今回は、書評です。
世界 「倒産」 図鑑 - 波乱万丈の25社でわかる失敗の理由 (荒木博行) という本をご紹介します。
- どんなことが書かれている本?
- 倒産のパターン
- 読んで思ったこと
こんな疑問に答える内容を書きました。
この記事でわかること
この記事で書いているのは、
- 書籍 世界 「倒産」 図鑑 の概要
- 25社に共通する倒産へのパターン
- 失敗の本質から学べること
ぜひ記事を最後まで読んでいただき、この本も読んでみてください。
この本に書かれていること
本書を一言で言えば、25社の倒産事例からの 「失敗の本質」 と 「教訓」 が書かれている本です。
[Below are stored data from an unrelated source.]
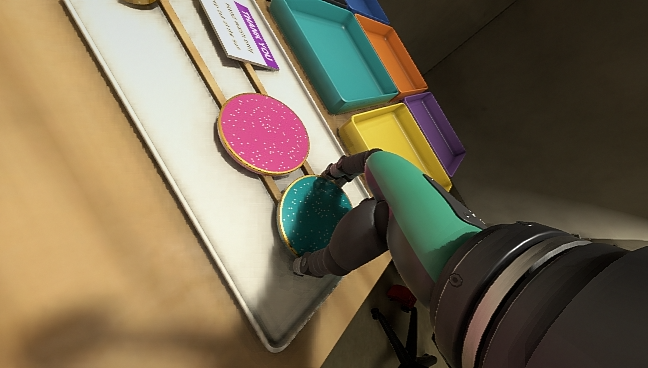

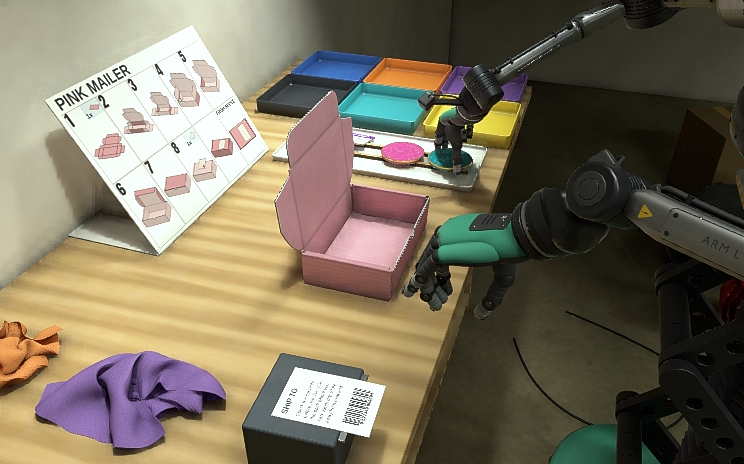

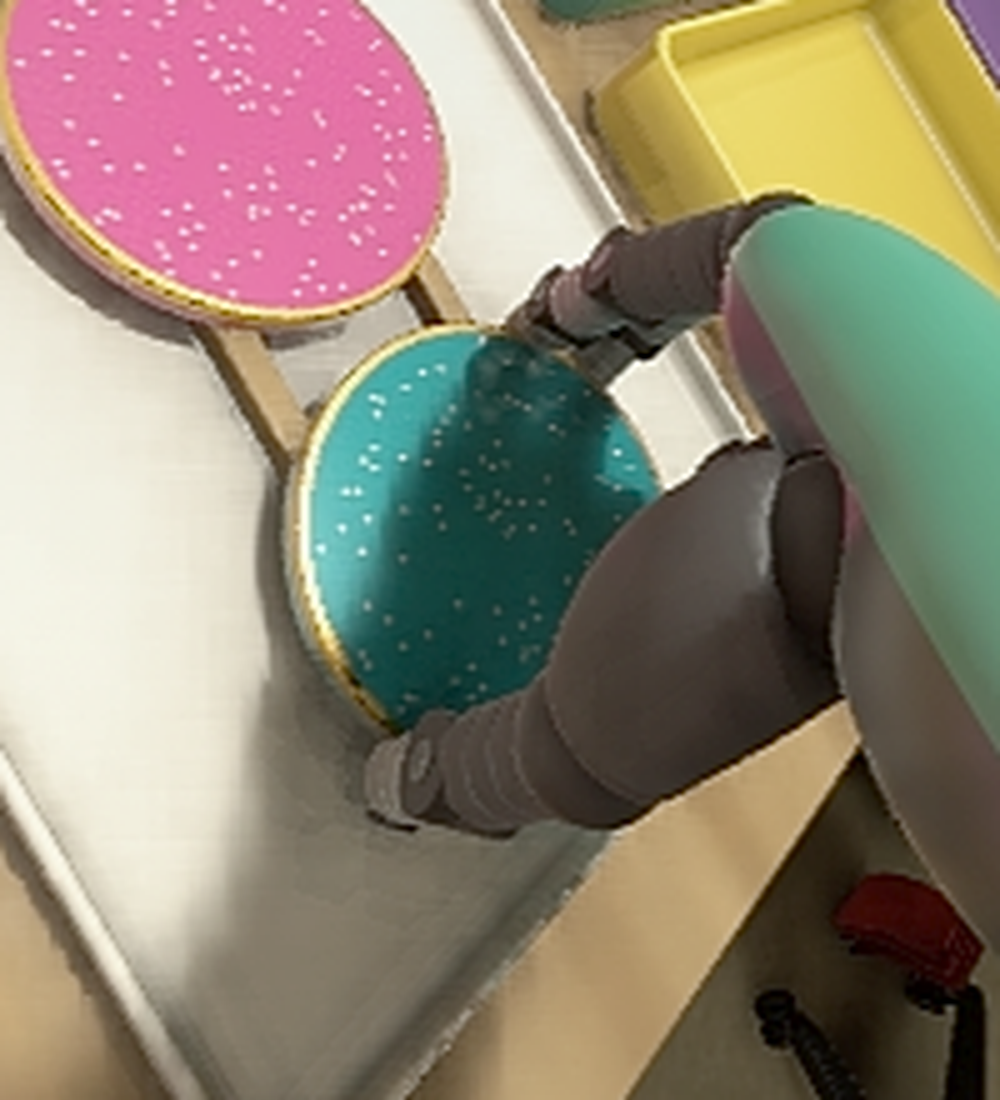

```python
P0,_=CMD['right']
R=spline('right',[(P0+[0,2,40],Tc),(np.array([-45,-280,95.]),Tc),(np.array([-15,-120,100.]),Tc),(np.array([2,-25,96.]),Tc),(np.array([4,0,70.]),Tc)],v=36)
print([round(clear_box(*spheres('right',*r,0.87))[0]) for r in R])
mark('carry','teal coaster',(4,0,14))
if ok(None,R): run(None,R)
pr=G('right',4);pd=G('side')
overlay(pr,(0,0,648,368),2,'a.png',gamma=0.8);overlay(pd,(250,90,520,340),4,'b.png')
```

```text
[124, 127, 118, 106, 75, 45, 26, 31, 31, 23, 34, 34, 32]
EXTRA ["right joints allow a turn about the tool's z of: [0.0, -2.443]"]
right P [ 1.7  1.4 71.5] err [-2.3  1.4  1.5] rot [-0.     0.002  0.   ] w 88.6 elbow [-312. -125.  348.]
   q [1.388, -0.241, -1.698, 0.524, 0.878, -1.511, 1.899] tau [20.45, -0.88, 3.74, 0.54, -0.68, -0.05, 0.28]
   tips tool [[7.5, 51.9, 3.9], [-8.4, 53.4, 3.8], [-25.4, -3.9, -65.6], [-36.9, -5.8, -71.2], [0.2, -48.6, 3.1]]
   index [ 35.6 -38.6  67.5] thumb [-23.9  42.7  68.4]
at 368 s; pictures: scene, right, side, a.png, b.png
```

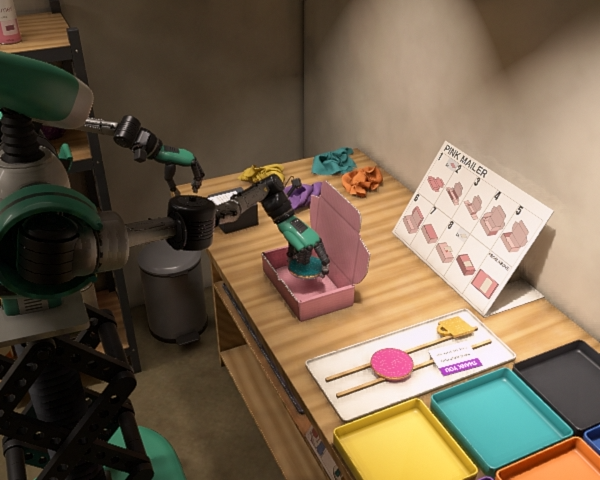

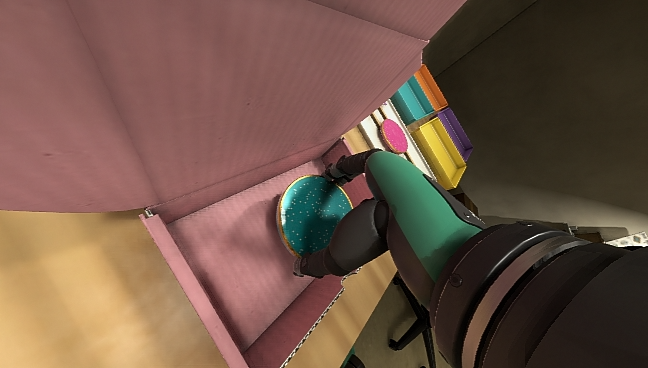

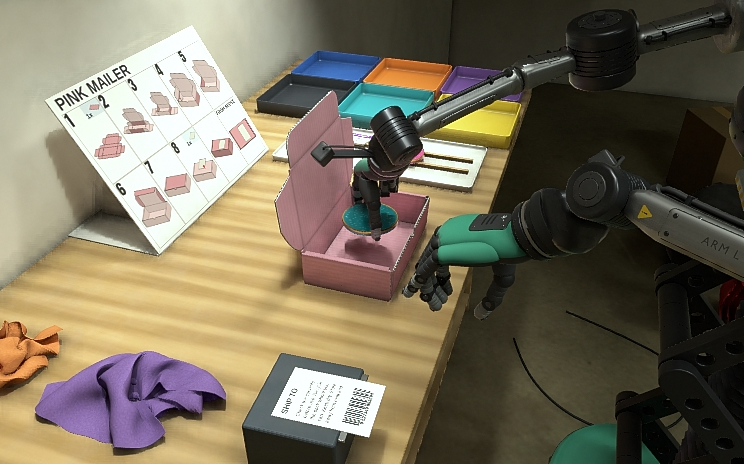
成功よりも、倒産という失敗に焦点を当てています。失敗事例の具体と抽象での言語化集です。
以下は、本書の内容紹介からの引用です。
「倒産」 は教訓と知恵の宝庫である。リーマン・ブラザーズ、エンロン、コダック、トイザラス、MG ローバー、山一證券、そごう、タカタ …… 日米欧の25事例を徹底分析!
良い会社かどうかを判断する時、我々は過去の実績や経営指標などのデータを重視します。しかし、数字だけでは見えないこともあります。
経営者も一人の人間であり、例えば急成長の後の油断や甘え、変化に対する焦り、恐れなどによって迷い、時には不正に手を染めてしまうことも……。倒産に至る過程を、人間ゆえの弱さを軸に見ていくと、また新たな発見と気づきがあります。
この本の特徴は、本全体を通して設定されているフレームにあります。
フレームで読みやすい
フレームは2つあります。1つは、倒産の原因の5分類と、25社それぞれの説明の構成です。
前者は本書全体を構成する大きなフレーム、後者は1社ごとの事例が書かれた各章内の小さなフレームです。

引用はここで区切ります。